Ada salah seorang teman saya yang takut pergi ke dokter. Kemarin waktu dia sakit, beberapa hari bolos kuliah, namun selalu menolak waktu saya cerewet menyuruhnya untuk berobat. Katanya, “Mending nahan sakit ini, ogah bangett deh ke dokter, takuuttt!”. Yoweslah, mau diapain lagi? Dianterin juga kagak mau dia nya. Kasian kan, badannya mpe kurus kering gitu karena sakit. Aneh-aneh aja pake takut segala. Takut diapain coba?? Suntik? kan bisa minta obat aja. Nggak semua orang, sewaktu sakit mau pergi ke dokter atau rumah sakit. Apalagi para batita, balita atau anak-anak. Dokternya seremm kali yaaa?? Atau perawatnya galak?? Nggak semuanya kok. Mau bagi cerita aja ni, selasa malam kemarin, setelah “dipaksa” periksa untuk kesekian kalinya dan sayapun sangat nuruttt. Capek banget batuk nggak brenti-brenti. Bisa kurus asli ni awak. Hohoho!
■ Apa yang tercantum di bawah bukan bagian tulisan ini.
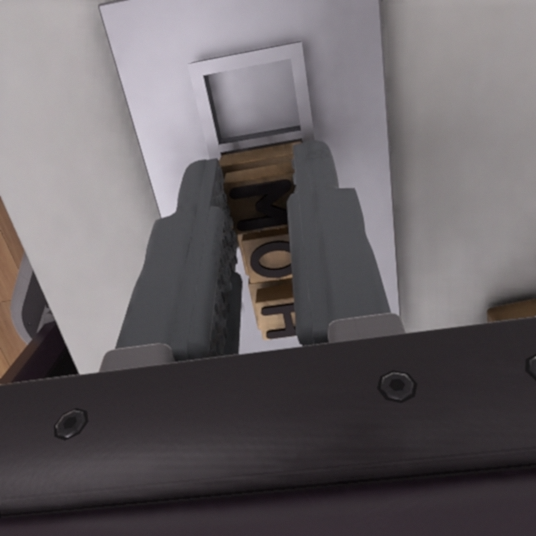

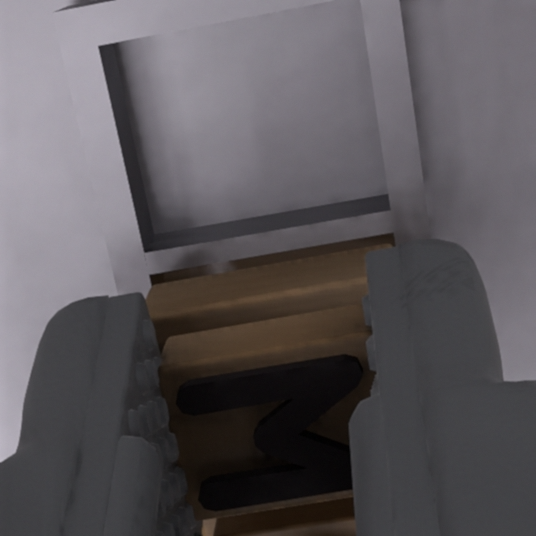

Mungkin yang rumahnya sekitar Jajar tau, Dokter spesialis paru-paru di daerah ini. Sampai Jajar, Solo udah jam 7 lebih. Owhhh, antrinya banyak nian (salah siapa datangnya kemalaman :P). Mana ngantuk banget rasanya. Duduk di kursi tunggu, bayang-bayangin; dokternya kayak apa ya. Pasti serem, ihh, jangan jangan nggak prendly kan bete. Atau cuek gtu, Cuma diperiksa trus kasih resep, pulang. Atau ntar diponis sakit macem-macem. Hyaaaa….Astaghfirullah!

“Mbak Efii…silahkan masuk”. Alhamdulillah, namaku dipanggil juga. Sebelum masuk, merengek sama mbak minta ditemenin ke dalem. Ruangannya tidak terlalu besar, hanya ada ranjang putih (yaiyalah, masak ungu, lhoh?) dan mejanya pak dokter. “What can I do for you, mbak efi?” itulah sapaan pertama yang dibarengi tawa dokter. Aku hanya senyum, “Mau periksa dok” (gimana sih). Setelah diperiksa, dokternya bilang “paru-parunya sehat, all is well.” Kayak gitulahhh. Nggak tau udah berapa menit aku diruangan ini. Bener-bener nggak terasa. Ya, baru kali ini aku bertemu dokter seperti beliau. Sangat-sangat ramah, terkesan begitu friendly, banyak senyumnya dan dijamin tidak ada aura menyeramkan. Hehehe. Tiga puluh menitan mendengarkan cerita beliau. Hanya beberapa menit saja menjelaskan sakit saya. Cerita tentang masa kecil sampe kuliah di LA. “Saya sekolah dari kecil hingga ke amrik tu gratis lho mbak.” Wauuu, jenius pisan euy, batinku. Lanjut cerita beliau, “Waktu kuliah di UI, masa demokrasi terpimpin. Kuliah dibiayai oleh pemerintah, bahkan saya mendapat gaji Rp 600 pada masa itu (enak kan, kuliah nggak bayar, malah di bayarin). Namanya juga “terpimpin” ya mbak, peraturannya juga ketat. Seluruh warga Indonesia sebenarnya bisa, asal bisa ikut terseleksi (asal pinter gitu maksudnya). Karena pengajarnya prof-prof dari luar, jadinya harus terbiasa pake bahasa inggris (merasa tersindir:p). S2 dan S3 di universitas California, Los Angeles. Gratis. Dan pulang ke Indonesia, saya itu malah susah berbahasa Indonesia mbak…..blukuthuk…blukhutukk,,ojo koyo kiek* Brebes mode on. Hahaha, beliau tertawa. Mmm…sekarang saya heran, kenapa di Indonesia kita tercnta ini, sekolah kok mahal sekalii?? Kenapa nggak bisa murah?, beliau menggeleng-gelengkan kepalanya. Aku masih khusuk menyimak cerita beliau, sesekali aku tersenyum dan mengomentari dengan pengetahuanku yang masih terbatas. Niatnya mau periksa, tapi malah dapat tambahan ilmu dari dokternya. Finnally, stelah dikasih resep,”Jangan lupa kalau mau minum obat baca basmallah ya mbak, yang nyembuhin itu Allah, bukan saya,” kata dokter dibarengi sama tawa. “Jangan lupa dua minggu lagi control ya”.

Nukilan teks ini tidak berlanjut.